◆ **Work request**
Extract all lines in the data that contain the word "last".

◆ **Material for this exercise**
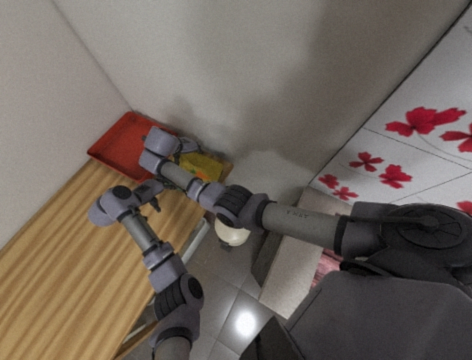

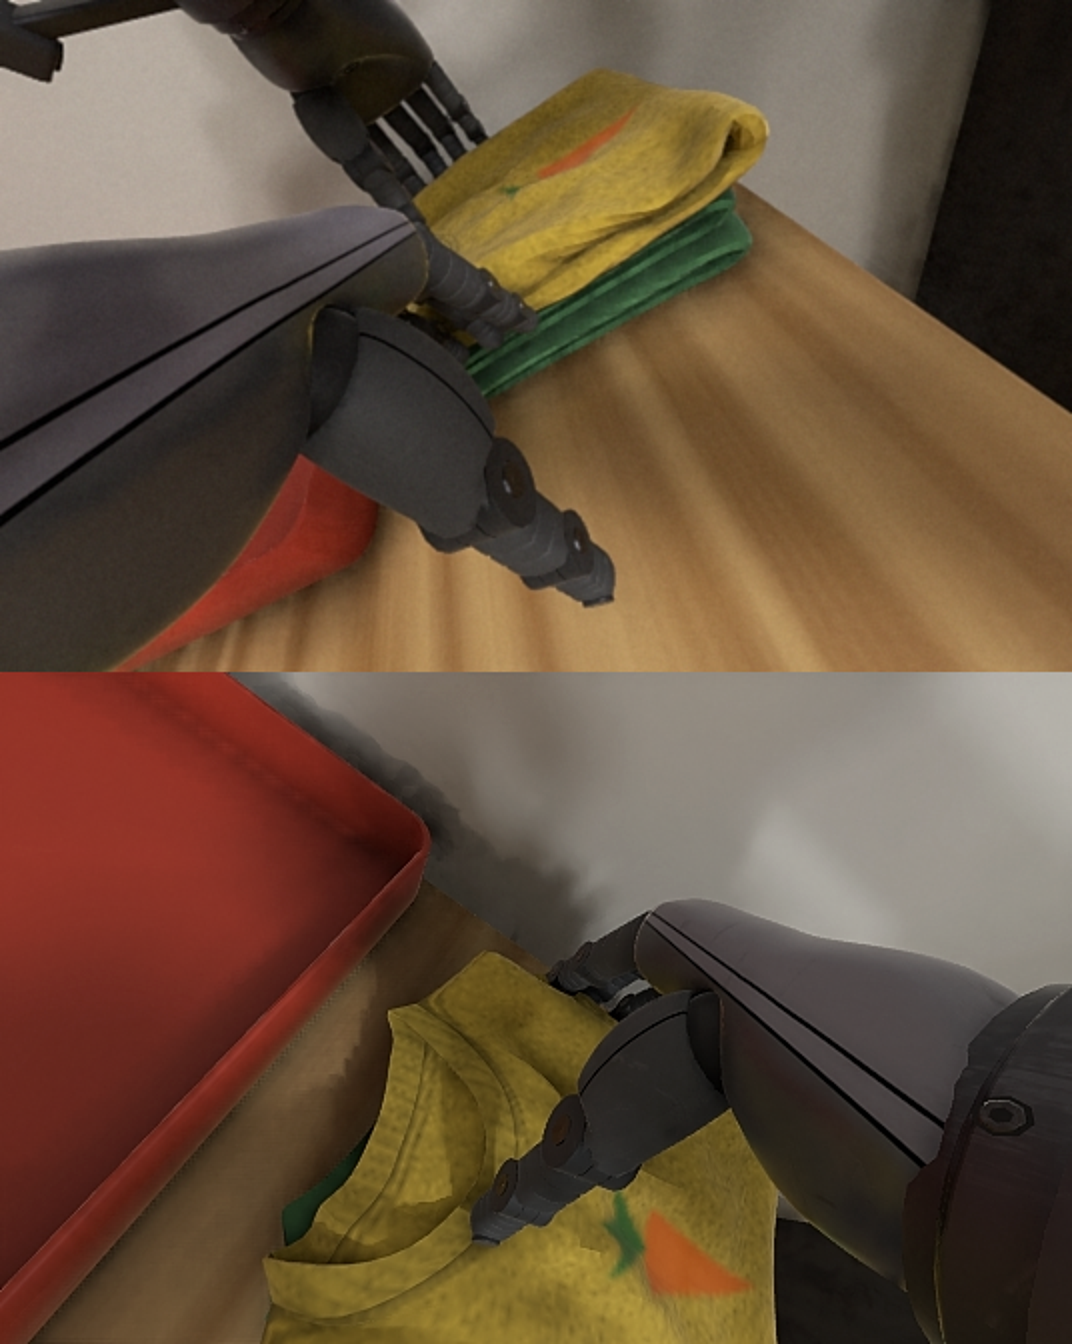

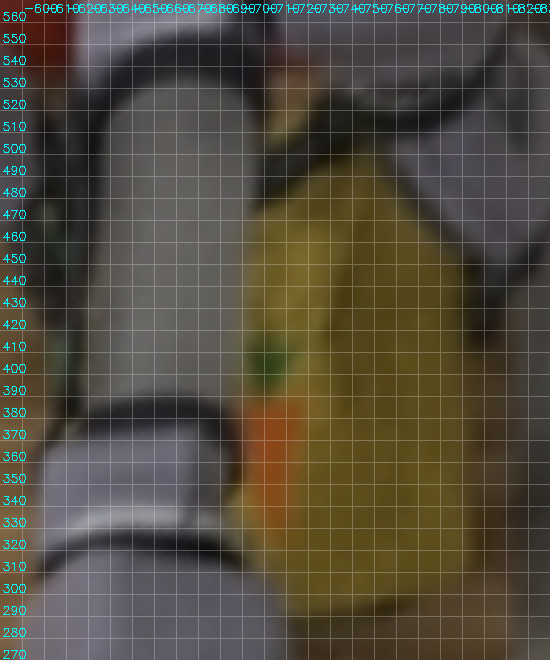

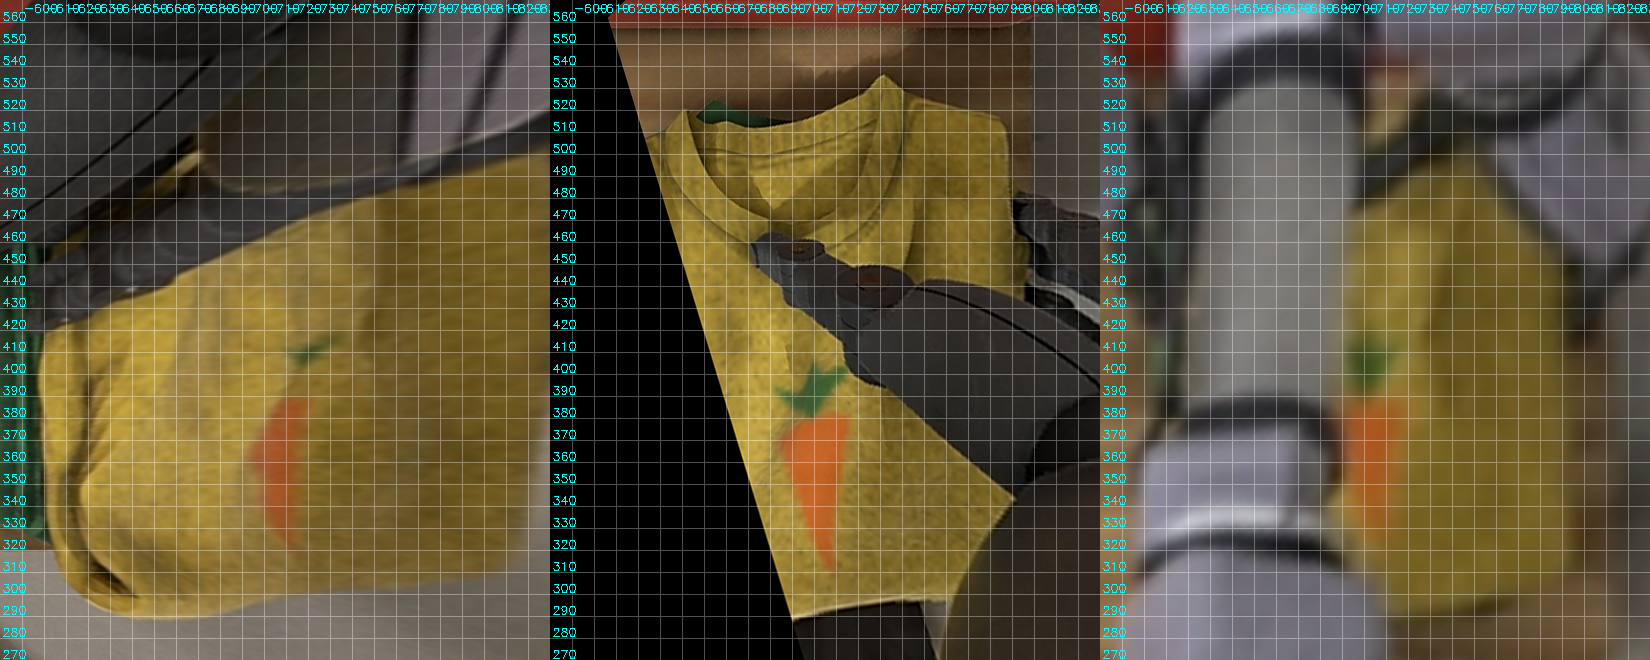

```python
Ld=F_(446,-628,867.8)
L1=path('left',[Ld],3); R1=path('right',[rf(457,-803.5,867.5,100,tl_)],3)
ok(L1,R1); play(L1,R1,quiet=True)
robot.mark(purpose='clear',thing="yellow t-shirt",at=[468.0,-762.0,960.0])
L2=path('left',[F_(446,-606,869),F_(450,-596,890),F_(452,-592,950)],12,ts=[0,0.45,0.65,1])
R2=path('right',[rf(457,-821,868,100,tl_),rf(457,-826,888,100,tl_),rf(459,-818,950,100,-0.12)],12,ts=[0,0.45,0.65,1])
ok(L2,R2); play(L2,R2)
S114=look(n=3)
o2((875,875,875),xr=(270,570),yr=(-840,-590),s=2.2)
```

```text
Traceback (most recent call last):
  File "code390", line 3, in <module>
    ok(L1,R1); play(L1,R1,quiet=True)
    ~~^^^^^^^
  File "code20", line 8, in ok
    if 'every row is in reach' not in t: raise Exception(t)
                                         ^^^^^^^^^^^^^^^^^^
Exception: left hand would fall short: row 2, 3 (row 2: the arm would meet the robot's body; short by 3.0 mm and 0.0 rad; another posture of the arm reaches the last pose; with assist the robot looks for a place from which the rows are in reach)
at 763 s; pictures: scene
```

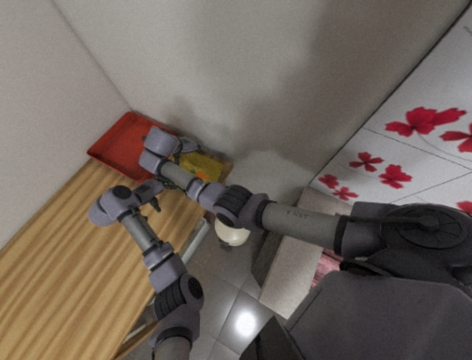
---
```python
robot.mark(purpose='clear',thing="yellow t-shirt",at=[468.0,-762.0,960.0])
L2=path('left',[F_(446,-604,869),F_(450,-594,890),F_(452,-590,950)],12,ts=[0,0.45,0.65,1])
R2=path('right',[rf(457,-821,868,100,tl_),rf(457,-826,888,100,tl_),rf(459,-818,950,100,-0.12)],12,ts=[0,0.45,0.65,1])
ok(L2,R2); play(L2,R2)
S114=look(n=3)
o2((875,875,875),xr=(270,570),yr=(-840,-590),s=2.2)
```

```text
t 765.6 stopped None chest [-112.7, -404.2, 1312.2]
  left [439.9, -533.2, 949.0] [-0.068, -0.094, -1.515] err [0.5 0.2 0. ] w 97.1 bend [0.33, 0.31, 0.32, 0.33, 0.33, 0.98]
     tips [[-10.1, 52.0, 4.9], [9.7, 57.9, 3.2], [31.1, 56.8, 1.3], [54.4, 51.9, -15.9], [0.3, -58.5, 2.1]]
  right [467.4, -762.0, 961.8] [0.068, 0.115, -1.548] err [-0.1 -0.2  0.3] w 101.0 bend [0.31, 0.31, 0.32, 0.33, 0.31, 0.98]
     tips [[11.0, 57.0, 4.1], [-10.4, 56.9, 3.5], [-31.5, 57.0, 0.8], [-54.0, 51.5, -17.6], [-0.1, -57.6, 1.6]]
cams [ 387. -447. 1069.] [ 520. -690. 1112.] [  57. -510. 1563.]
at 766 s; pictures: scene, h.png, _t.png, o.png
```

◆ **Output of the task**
Traceback (most recent call last):
Exception: left hand would fall short: row 2, 3 (row 2: the arm would meet the robot's body; short by 3.0 mm and 0.0 rad; another posture of the arm reaches the last pose; with assist the robot looks for a place from which the rows are in reach)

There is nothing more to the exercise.